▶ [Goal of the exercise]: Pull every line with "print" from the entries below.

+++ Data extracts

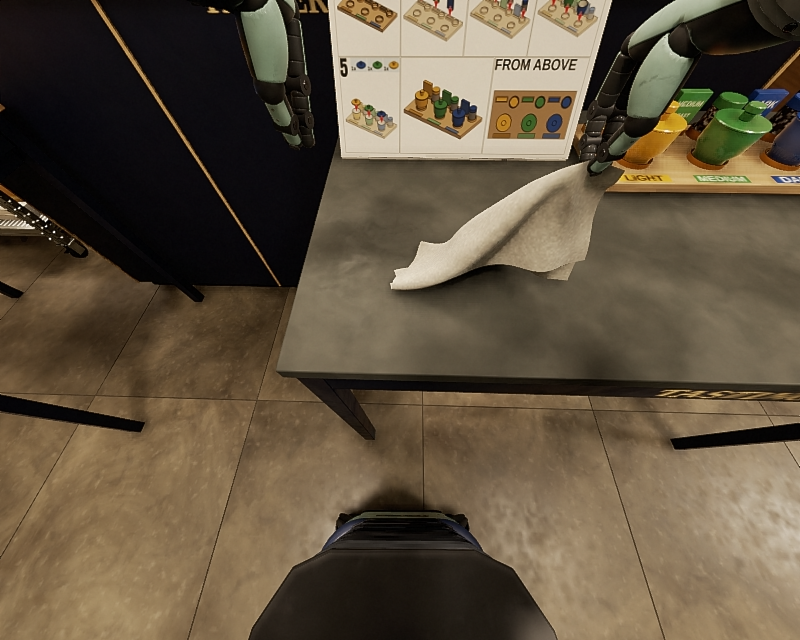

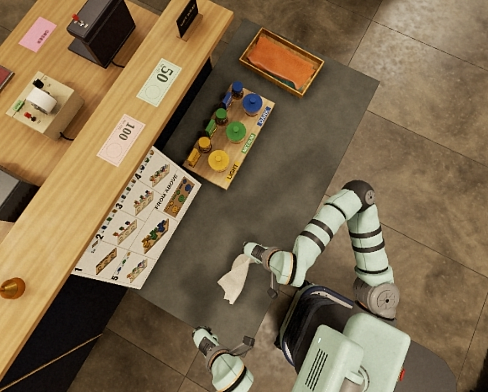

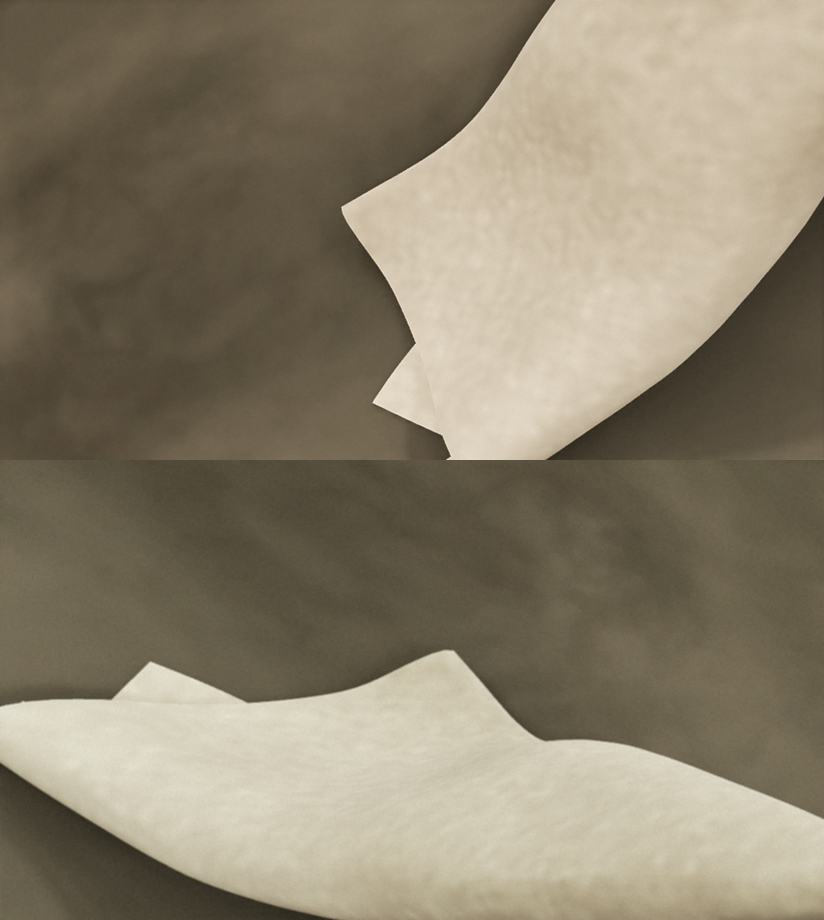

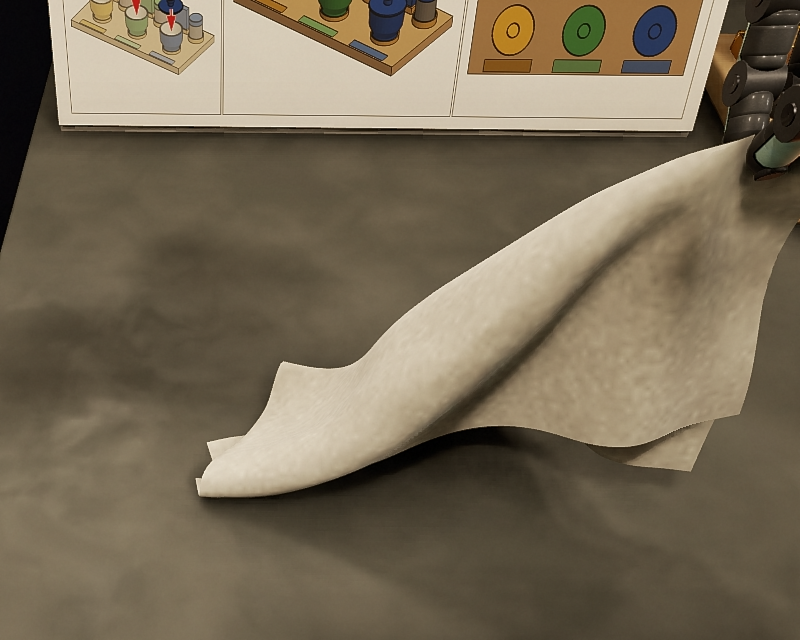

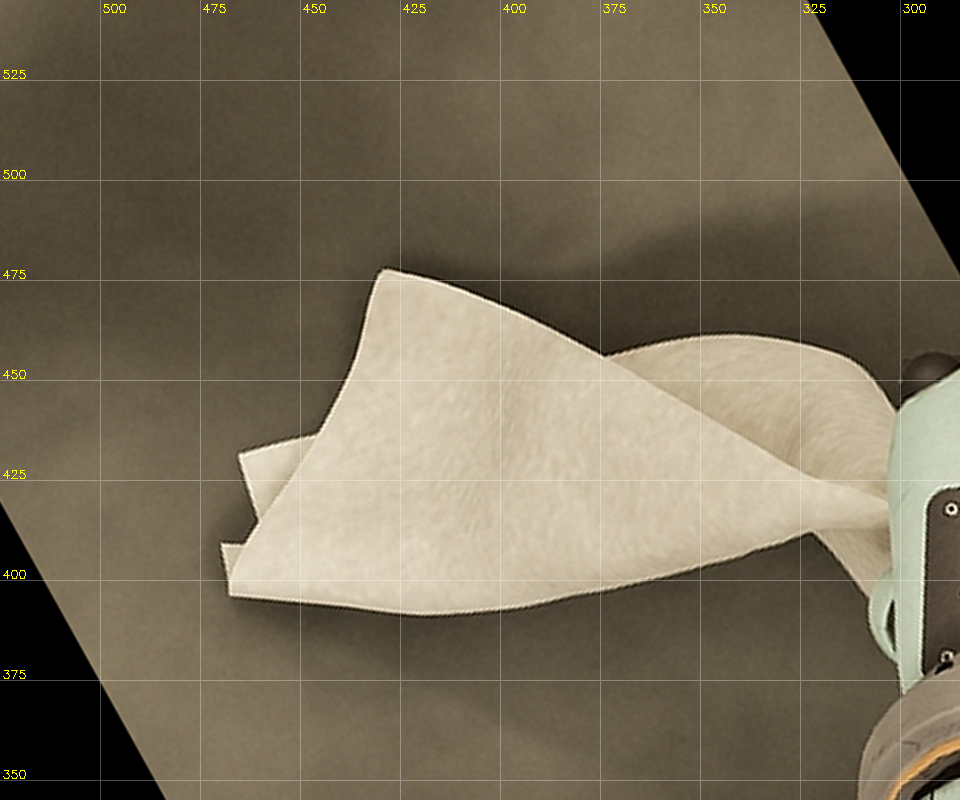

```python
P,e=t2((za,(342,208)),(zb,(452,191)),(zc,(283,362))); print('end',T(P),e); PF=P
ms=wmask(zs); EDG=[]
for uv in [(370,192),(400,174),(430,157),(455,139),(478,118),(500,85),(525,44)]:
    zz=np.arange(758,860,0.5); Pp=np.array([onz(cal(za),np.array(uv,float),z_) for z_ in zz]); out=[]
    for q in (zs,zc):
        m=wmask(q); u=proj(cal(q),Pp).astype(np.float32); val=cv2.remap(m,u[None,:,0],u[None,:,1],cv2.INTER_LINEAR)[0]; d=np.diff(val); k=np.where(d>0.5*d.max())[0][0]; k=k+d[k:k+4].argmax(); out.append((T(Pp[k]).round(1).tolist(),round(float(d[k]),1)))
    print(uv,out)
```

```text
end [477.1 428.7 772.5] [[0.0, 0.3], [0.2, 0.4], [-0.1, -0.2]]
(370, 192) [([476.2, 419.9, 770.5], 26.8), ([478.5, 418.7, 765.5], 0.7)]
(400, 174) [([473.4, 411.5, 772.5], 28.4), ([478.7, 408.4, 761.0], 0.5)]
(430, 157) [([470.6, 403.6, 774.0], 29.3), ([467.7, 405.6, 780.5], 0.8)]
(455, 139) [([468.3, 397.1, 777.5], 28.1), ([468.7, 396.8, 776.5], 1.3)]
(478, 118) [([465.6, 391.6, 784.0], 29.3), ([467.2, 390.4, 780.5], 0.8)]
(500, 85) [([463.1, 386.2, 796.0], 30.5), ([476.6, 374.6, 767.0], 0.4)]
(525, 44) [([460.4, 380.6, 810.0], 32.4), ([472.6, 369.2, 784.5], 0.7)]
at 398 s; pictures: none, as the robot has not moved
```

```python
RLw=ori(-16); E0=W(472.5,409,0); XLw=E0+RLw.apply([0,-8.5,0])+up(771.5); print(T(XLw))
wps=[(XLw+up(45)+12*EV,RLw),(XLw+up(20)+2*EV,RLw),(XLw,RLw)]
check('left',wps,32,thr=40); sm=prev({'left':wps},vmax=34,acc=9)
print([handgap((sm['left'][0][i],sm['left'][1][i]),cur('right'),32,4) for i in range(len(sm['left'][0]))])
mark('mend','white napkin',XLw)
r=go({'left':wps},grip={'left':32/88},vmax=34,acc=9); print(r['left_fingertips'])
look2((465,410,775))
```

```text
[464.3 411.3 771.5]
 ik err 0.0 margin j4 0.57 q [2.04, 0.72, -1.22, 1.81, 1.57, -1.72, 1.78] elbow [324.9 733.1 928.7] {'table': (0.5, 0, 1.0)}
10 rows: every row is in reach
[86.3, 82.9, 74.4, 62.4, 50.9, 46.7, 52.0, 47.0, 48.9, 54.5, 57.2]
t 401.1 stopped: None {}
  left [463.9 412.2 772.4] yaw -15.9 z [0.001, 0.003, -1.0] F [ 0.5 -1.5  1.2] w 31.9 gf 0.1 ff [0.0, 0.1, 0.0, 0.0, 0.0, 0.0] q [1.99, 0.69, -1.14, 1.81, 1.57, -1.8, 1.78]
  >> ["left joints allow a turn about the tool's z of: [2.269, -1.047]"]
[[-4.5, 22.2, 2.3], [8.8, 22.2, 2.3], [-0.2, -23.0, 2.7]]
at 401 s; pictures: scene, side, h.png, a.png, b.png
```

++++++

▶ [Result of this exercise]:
P,e=t2((za,(342,208)),(zb,(452,191)),(zc,(283,362))); print('end',T(P),e); PF=P
    print(uv,out)
RLw=ori(-16); E0=W(472.5,409,0); XLw=E0+RLw.apply([0,-8.5,0])+up(771.5); print(T(XLw))
print([handgap((sm['left'][0][i],sm['left'][1][i]),cur('right'),32,4) for i in range(len(sm['left'][0]))])
r=go({'left':wps},grip={'left':32/88},vmax=34,acc=9); print(r['left_fingertips'])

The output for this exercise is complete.